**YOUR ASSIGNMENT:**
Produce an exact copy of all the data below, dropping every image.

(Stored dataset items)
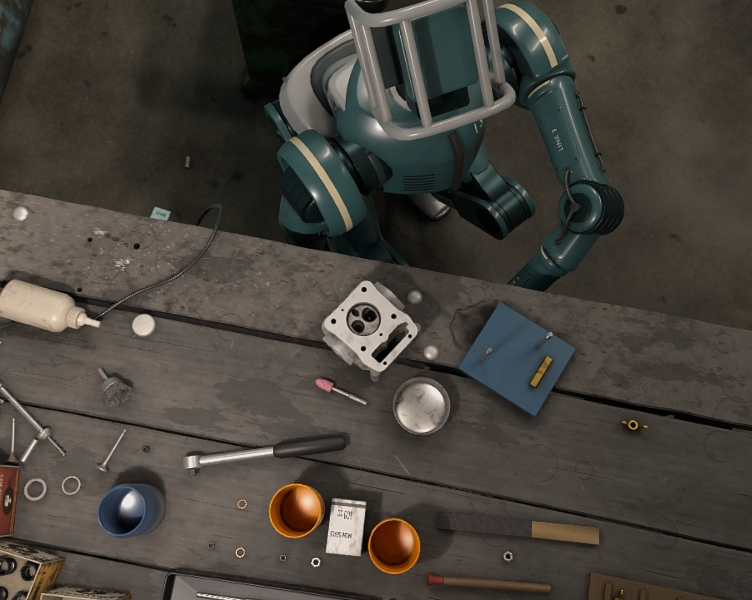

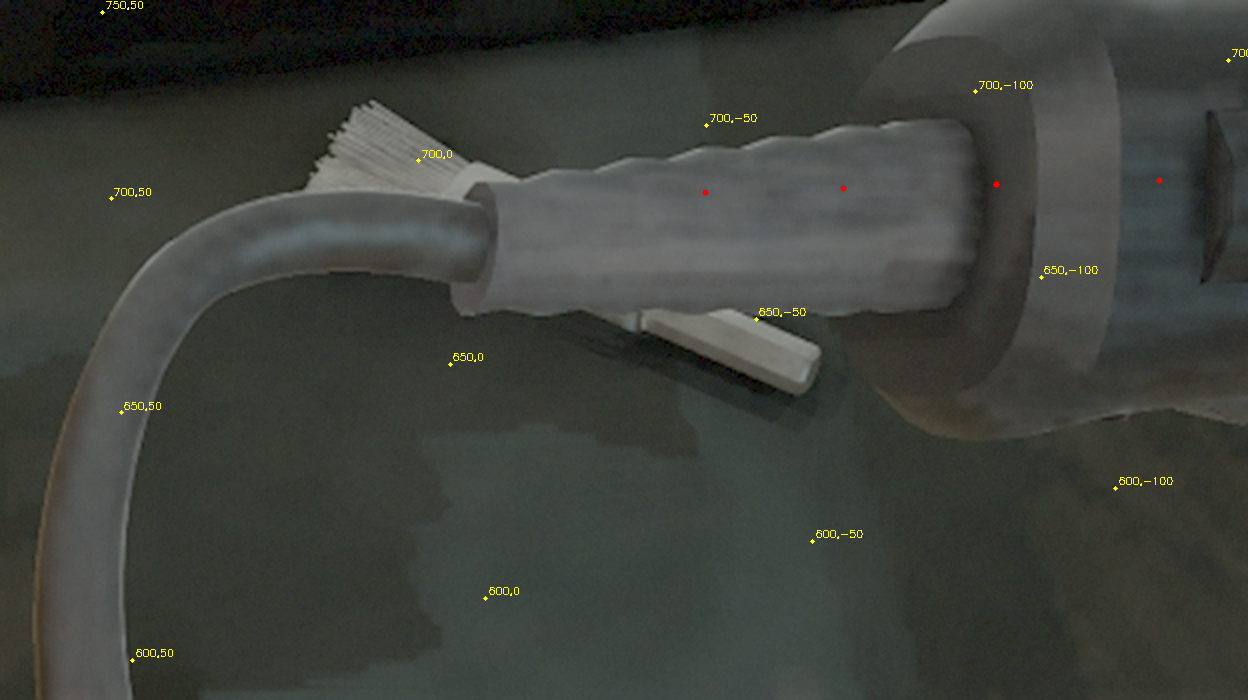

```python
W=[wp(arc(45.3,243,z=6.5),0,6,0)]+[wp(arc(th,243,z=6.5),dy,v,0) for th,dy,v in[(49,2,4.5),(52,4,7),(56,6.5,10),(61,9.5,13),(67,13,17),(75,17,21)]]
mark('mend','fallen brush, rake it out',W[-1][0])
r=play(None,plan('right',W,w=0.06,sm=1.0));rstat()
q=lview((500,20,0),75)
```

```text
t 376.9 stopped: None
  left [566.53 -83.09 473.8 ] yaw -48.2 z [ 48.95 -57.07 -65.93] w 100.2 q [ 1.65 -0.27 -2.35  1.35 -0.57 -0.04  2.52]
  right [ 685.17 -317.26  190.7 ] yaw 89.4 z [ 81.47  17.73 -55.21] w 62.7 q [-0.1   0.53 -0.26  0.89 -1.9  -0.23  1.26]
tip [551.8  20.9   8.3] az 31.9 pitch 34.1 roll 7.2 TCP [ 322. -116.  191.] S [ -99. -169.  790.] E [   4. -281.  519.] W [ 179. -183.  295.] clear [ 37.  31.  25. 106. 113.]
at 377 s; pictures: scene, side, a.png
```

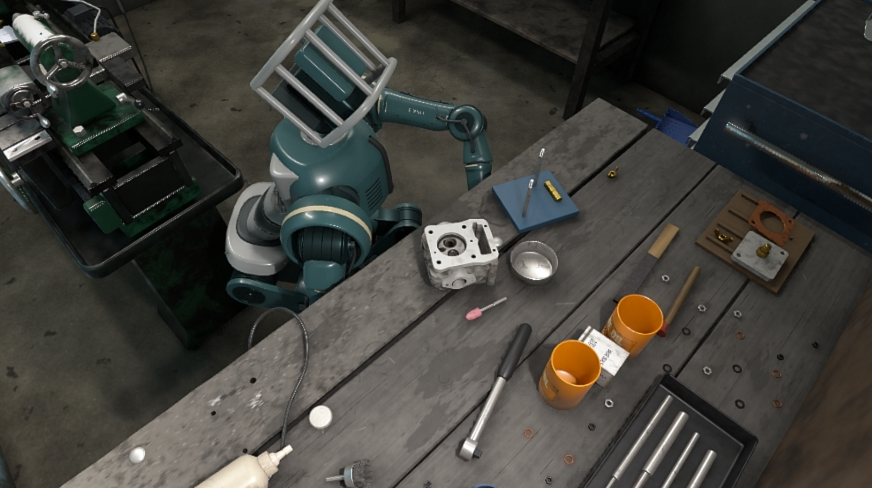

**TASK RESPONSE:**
```python
W=[wp(arc(45.3,243,z=6.5),0,6,0)]+[wp(arc(th,243,z=6.5),dy,v,0) for th,dy,v in[(49,2,4.5),(52,4,7),(56,6.5,10),(61,9.5,13),(67,13,17),(75,17,21)]]
mark('mend','fallen brush, rake it out',W[-1][0])
r=play(None,plan('right',W,w=0.06,sm=1.0));rstat()
q=lview((500,20,0),75)
```

```text
t 376.9 stopped: None
  left [566.53 -83.09 473.8 ] yaw -48.2 z [ 48.95 -57.07 -65.93] w 100.2 q [ 1.65 -0.27 -2.35  1.35 -0.57 -0.04  2.52]
  right [ 685.17 -317.26  190.7 ] yaw 89.4 z [ 81.47  17.73 -55.21] w 62.7 q [-0.1   0.53 -0.26  0.89 -1.9  -0.23  1.26]
tip [551.8  20.9   8.3] az 31.9 pitch 34.1 roll 7.2 TCP [ 322. -116.  191.] S [ -99. -169.  790.] E [   4. -281.  519.] W [ 179. -183.  295.] clear [ 37.  31.  25. 106. 113.]
at 377 s; pictures: scene, side, a.png
```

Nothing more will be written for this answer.